Although the hot melt film 22 of the above embodiment is arranged so as to cover the entire molding surface 2 of the lower mold 1, the hot melt film 22 is not limited to cover the entire molding surface, It may be arranged only on a predetermined portion of the molding surface. Further, the hot melt film 22 is not limited to the non-breathable one as in the above-mentioned embodiment, but may be breathable, and the hot melt film 22 between the fibrous elastic body and the molding surface for clamping the hot melt film may be used. You may make it just interpose in a predetermined part, without sucking. That is, when the hot melt film is interposed only in the spring receiving portion and the upper surface of the cushion body in the molding of the cushion body, as in the cushion body 40 of FIG. 35 can be provided. In addition, although the above-mentioned embodiment explained the case of the cushion body 30 of the automobile seat, the present invention is not limited to this, and is widely applied to obtain a fibrous molded article requiring the hard layer 35 on the surface. be able to.

[0015]

INDUSTRIAL APPLICABILITY According to the present invention, when a fibrous body is clamped by a lower die and an upper die and steam is ejected to be molded to obtain a fibrous molded article having a molding surface shape, the fibrous body is compressed. And lower mold and /
Alternatively, since a hot melt film that is melted by the heat of the vapor is interposed between the predetermined portions of the molding surface of the upper mold, the molding of the fibrous body and the molding of the hard layer can be performed at the same time, and the manufacturing is performed. easy. Further, the present invention, in the step of press-molding the lower mold and the upper mold, by interposing the hot melt film only in the necessary predetermined portions, a hard layer can be provided in the predetermined portions of the molded product, Unlike the case of the conventional hard layer bonding method described above, it is not necessary to provide a hard layer even in an unnecessary portion, which is advantageous in that the cost can be reduced and the weight can be reduced.

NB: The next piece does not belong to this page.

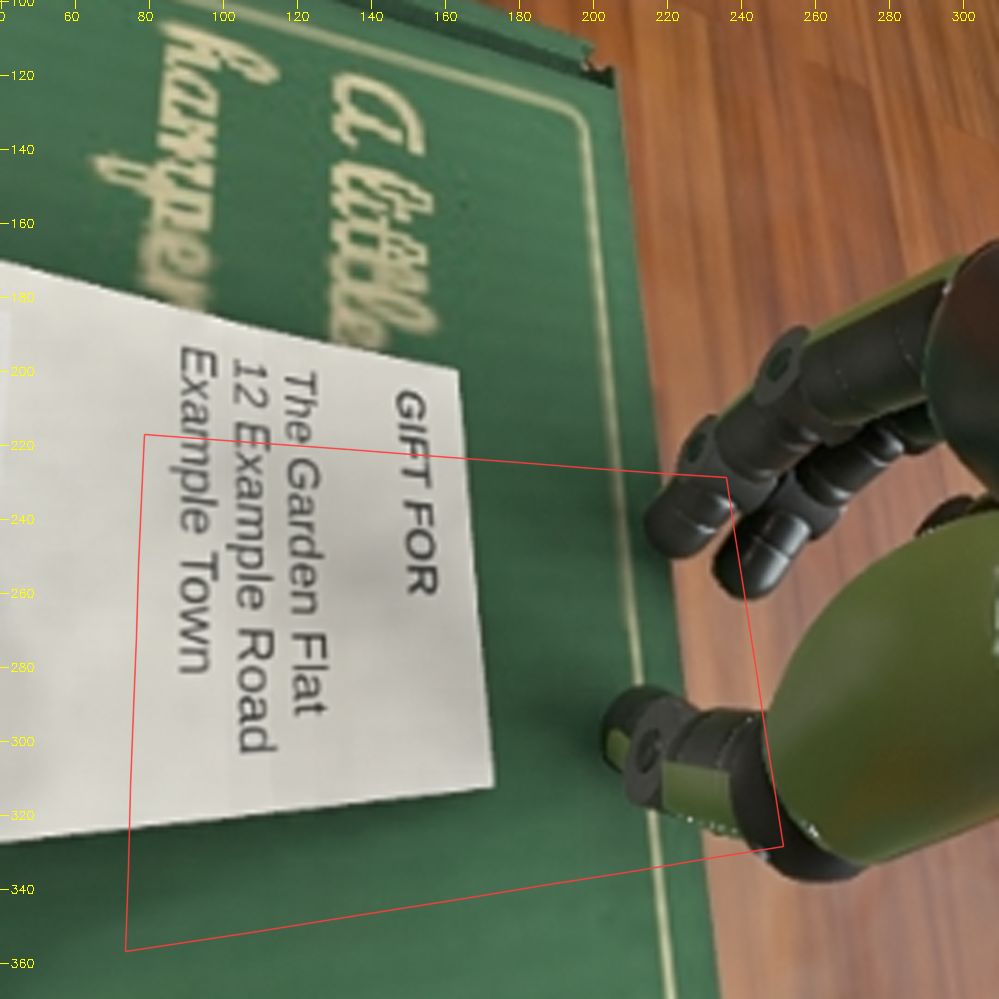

[Brief description of drawings]

FIG. 1 is a process diagram of a lower mold upper mold clamping process according to an embodiment of the present invention.

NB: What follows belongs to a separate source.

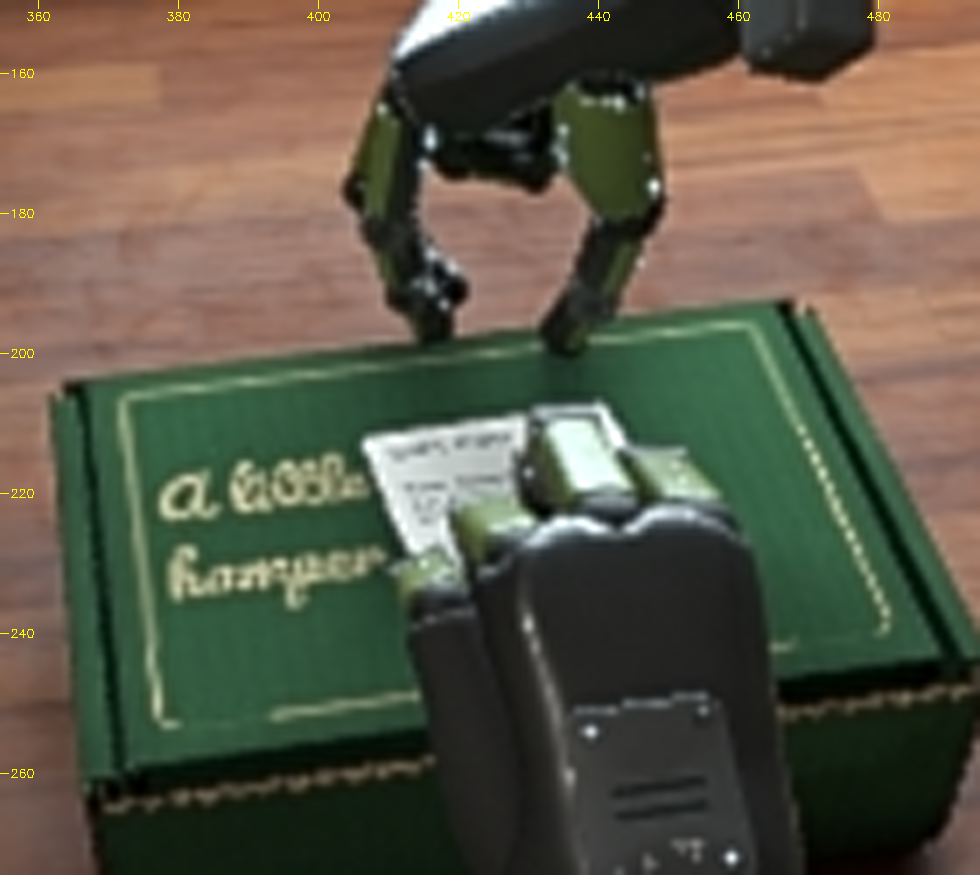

FIG. 2 is a process diagram of disposing a hot melt film on a lower mold.

FIG. 3 is a drawing process diagram of a lower mold.

FIG. 4 is a layout view of a fibrous elastic body and a hot melt film.

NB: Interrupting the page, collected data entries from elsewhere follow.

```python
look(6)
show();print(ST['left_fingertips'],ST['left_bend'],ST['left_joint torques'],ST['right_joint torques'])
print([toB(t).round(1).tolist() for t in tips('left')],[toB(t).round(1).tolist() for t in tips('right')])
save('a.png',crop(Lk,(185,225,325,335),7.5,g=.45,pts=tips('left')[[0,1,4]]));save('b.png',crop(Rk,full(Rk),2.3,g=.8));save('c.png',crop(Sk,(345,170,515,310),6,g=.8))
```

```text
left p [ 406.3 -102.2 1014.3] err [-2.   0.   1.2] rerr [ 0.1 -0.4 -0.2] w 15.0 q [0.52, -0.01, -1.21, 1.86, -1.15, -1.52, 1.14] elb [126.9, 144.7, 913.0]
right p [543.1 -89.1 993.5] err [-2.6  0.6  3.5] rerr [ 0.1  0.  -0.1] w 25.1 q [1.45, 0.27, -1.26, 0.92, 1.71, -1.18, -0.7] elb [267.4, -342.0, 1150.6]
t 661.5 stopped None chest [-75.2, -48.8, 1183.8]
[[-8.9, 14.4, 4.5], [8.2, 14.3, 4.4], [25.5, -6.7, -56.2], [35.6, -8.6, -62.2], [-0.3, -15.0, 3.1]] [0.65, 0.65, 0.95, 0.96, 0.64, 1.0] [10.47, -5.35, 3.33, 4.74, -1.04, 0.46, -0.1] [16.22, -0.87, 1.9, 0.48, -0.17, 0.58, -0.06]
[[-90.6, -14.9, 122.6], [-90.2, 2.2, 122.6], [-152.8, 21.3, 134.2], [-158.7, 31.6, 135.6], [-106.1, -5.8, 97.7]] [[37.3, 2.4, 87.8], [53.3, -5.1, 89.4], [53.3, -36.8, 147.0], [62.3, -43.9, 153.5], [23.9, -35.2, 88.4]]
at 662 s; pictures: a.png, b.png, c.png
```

FIG. 5 is a cross-sectional view of a molded product that has been demolded.

FIG. 6 is a perspective view of a molded product.

FIG. 7 is an enlarged cross-sectional view of a main part of the molded product of this example.

FIG. 8 is an enlarged cross-sectional view of a main part of another example molded product.

FIG. 9 is a conventional view showing a cross-sectional shape of a molded product.

[Explanation of symbols]

 1 Lower mold 2,12 Molding surface 5,15 Steam chamber 11 Upper mold 22 Hot melt film 26 Fibrous elastic body 28 Molded article 30,40 Cushion body 35 Hard layer

Claims (1)

[Claims] 1. A fibrous body composed of a thermoplastic binder that melts against steam heat and a fiber group of moderate bulkiness in which fibers having a melting point higher than that of the binder are mixed, and at least one of a lower mold and an upper mold is used. Placed between the lower mold molding surface and the upper mold molding surface, which have a large number of steam blowout holes on the molding surface, and press both molds together.
A method for obtaining a fibrous molded article composed of a fibrous body having a molding surface shape by injecting steam from a blowout hole, the fibrous body to be clamped and a predetermined molding surface of a lower mold and / or an upper mold. A method for producing a fibrous molded article, characterized in that a hot melt film which is melted by the steam heat is interposed between the portions.